Pageant mother is doping her 6-year-old daughter for Toddlers&Tiaras show
The latest shocking revelation from TLC’s controversial reality show Toddlers & Tiaras, which tracks the bizarre world of U.S. child beauty pageants, was aired yesterday, when a pageant mother described the means they use to get their children ready for the stage.
Alana Holler, 6, and her mother June, from McIntyre, Georgia, are the subjects of this week’s show.
June Holler, a self-proclaimed “Coupon Queen” told producers that she has tried various products to excite her daughter, including feeding her with Pixie Stix – tubes of powdered sugar referred to as “pageant crack” – but an unidentified “special juice” is her new secret weapon.
The mother says: “We had tried Pixie Stix… We went through fifteen bags at one pageant, and it just don’t do anything for her.”
With the sugared sticks failing to boost her child’s energy levels, June Holler resorted to making her own liquid concoction.
“A lot of pageant moms and people know what the <<special juice>> is – everybody has their different concoctions, <<special juice>> is to help her energize her.”
“A lot of moms say, <<Oh, well you’re doping up your child>>, well hey, no I’m not. I’m not hurting her”, June Holler continued.
“…She just drinks it for pageants, to give her that extra <<oomph>>. So, whatever works for your child, use it.”
A bystander explains: “They want their child to stand out, so you’ve got those moms that are going to do whatever is necessary to put their child in that light.”
No matter how safe June Holler claims her daughter’s “special” drink is, viewers have voiced their concern about its effects on the youngster’s behaviour.

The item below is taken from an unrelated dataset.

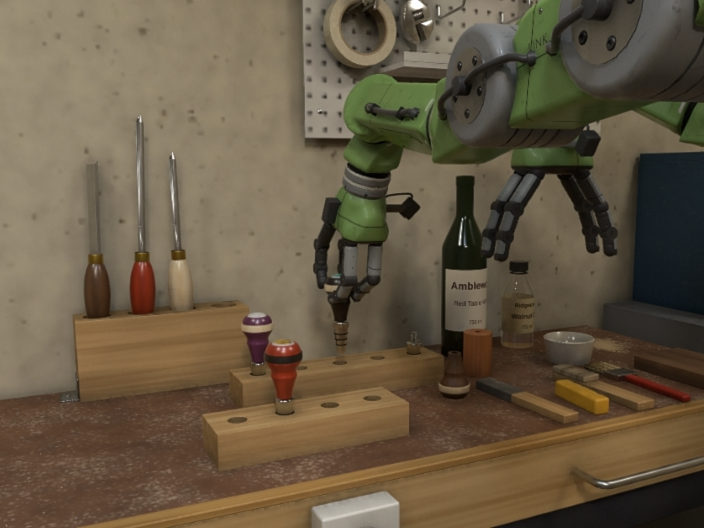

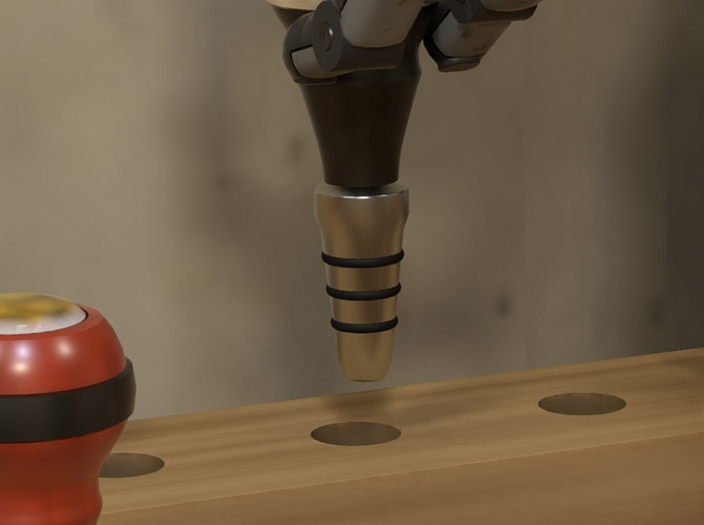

No brand names are mentioned on the show, but many have speculated that the drink is Mountain Dew, a caffeinated soft drink. Others believe it even contains alcohol.
June Holler is filmed instructing Alana to take “two big gulps” from an unlabelled drinks bottle. Within seconds the change is apparent.

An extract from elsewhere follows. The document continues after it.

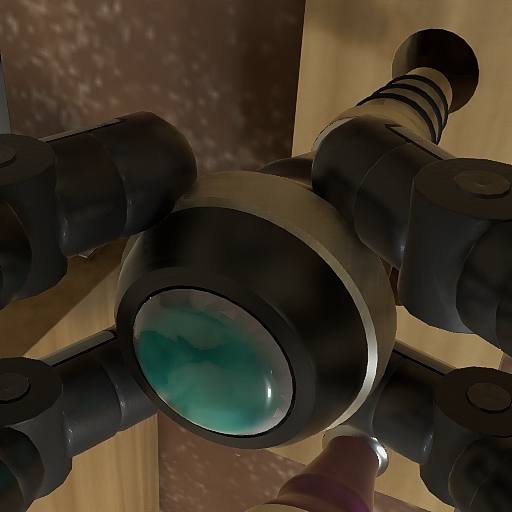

The young pageant contestant starts rapidly swinging her arms over her head and spinning around on the floor, exclaiming: “My go-go juice is kicking in right now!”
After her drink fix, Alana Holler takes to the stage in a plaid shirt displaying inches of stomach to perform a routine, inspired by sex symbol Daisy Duke.
Describing how the drink makes her feel, Alana Holler says smiling: “Go-go juice makes me laughy, and play-ey, and makes me feel like I want to pull my mommy’s hair.”
It seems Alana Holler is already a spirited child though. She has a bizarre speaking manner that is at once precocious and incoherent.
Alana Holler tells the camera: “Those other girls must be crazy if they think they’re gonna beat me, honey boo boo child!”
The 6-year-old girl reveals that she wants to win pageant to make money because “a dollar makes me holler, honey boo boo!”
But Alana Holler is not entirely enthusiastic about the pageant experience. She says: “Beauty is so boring, I don’t want to do it.”
The mother’s enthusiasm is more than evident though. As her daughter takes to the stage, she is filmed yelling encouragement, and instructing dance moves.
When she is not accompanying her daughter on the pageant circuit, June Holler says she spends her time collecting money-saving coupons and stockpiling hundreds of household products – a pursuit her daughter claims she wants to follow.
Footage taken inside the family home reveals rooms stocked with hundreds of items ranging from toilet paper to rolls of aluminium foil.
Toddlers & Tiaras show has caused outcry with many who believe that it could influence youngsters to adopt inappropriate behaviour and campaigners set up a Facebook group, “Take <<Toddlers And Tiaras>> off the Air!” in a bid to have the plug pulled on the show.
Previous series have featured children as young as three, emulating inappropriate characters including a prostitute from Pretty Woman and buxom country singer Dolly Parton.